Lord Kitchener sang “Carnival is over” but the imprint of the joyous sweetness remains. A big part of that sweetness this year was the music - from the physical acrobatics of steelpan players’ crescendos and riffs to the haunting calypsos addressing serious social issues and through to the soca fusions with melodies and lyrics that whirl and engrain in the brain, giving masqueraders and others a sense of unity and happiness as they mouth the words and chip to the rhythms.
A plethora of new young artistes energised the musical soundscape this year. Sometimes it felt like the people themselves morphed into musical notes that resonated and gyrated through Carnival 2025’s spectacularly beautiful blue sky days.
I am painting this word picture - inadequate as it may be in capturing that subtle yet exuberant essence that is the joy of a people rediscovering the liberty and freedom of creativity and oneness in the spirit - because I want Port-of -Spain and by extension all of T&T and the entire world to know that PoS is a City of Music!
UNESCO, the international cultural and scientific organisation, granted our capital city this accolade in 2019, making it one of only 76 cities with that designation out of the 10,000+ cities in the world. PoS, consequently, becomes part of the Creative Cities Network, whose mission is to challenge cities to use the spirit-giving power of the musical arts to create celebratory spaces that in turn become engines for creating municipal wealth and well-being.
When I asked people randomly over the Carnival season, if they were aware of this honour granted to PoS, very few knew. People were surprised and pleased and then a little bit saddened that we had not made greater use of this very special branding, especially at a time when we are known for more negative attributes.
Hear Bunji Garlin’s opening lyrics to Carry It: “Yes, I can hear them saying, boy stop living in the past/Where can I find that energy, the raw raw magic that comes down from the grassroots?”
What infused the Carnival frequencies this year was a certain nostalgia for the underlying unity that celebrates the fullness of T&T’s diversity— times of deeper community in the panyards and neighbourhoods, of calypsonians’ extempo, of handmade costumes. Machel Montano, having had time to reflect and study, hearkened back to the “ca” in soca. Both Machel and Bunji embraced chutney as a form and continued welding it into soca, an integration started by Sundar Popo and Drupatee Ramgoonai and continued with Bollywood music.
In doing so, they give life to the beautiful metaphor of magical energy coming down from the grassroots. A paradox, since roots are already on the ground and underground. That contradiction is the essence of the musical innovation that epitomises T&T. From biscuit tins and oil drums to Winston “Spree” Simon and Elie Manette and the continuing innovations and evolution of our national instrument. Not so much past but heritage, a continuous flow of merging and fusing, taking relevant elements of our astonishing multi-culturalism and reimagining and reordering them into a new expression of present “nowness.”

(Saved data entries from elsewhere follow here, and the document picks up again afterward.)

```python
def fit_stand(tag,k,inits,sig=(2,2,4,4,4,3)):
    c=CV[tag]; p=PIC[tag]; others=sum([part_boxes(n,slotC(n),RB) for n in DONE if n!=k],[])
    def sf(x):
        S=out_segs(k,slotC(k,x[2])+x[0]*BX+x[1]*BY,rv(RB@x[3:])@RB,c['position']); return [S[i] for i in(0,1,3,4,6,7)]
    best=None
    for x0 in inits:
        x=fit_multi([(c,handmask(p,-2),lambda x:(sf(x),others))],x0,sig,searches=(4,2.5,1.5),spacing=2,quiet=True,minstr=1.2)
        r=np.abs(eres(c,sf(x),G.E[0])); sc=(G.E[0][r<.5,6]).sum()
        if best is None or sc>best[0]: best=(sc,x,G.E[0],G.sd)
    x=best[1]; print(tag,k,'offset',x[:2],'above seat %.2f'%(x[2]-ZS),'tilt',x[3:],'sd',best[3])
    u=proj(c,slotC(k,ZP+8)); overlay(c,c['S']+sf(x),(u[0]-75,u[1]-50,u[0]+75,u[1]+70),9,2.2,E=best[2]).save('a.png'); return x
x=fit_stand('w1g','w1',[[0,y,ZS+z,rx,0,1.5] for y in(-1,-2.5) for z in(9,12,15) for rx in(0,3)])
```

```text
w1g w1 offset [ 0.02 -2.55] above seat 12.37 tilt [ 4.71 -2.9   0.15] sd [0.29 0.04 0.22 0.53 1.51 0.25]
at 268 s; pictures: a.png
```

Before Mical Teja sings Higher Power, there is a chorus –indigenous Taino/Carib, African, Indian, birds chirping, water falling—all those heritage notes can be heard before we get to the substance “Spirits combine, Body and Mind.”
Imagine the music moving by itself. We are here to touch the evanescent bubbles of lives through our music. We, each of us, individually and collectively, can embrace ourselves as a City of Music and evolve new ways of celebrating our creativity and sharing it with the world. I call on each of us to “carry it!” We don’t have to wait for permission. Use the hashtag #POSCity of Music! And tell your stories. Let us make PoS alive with music throughout the year.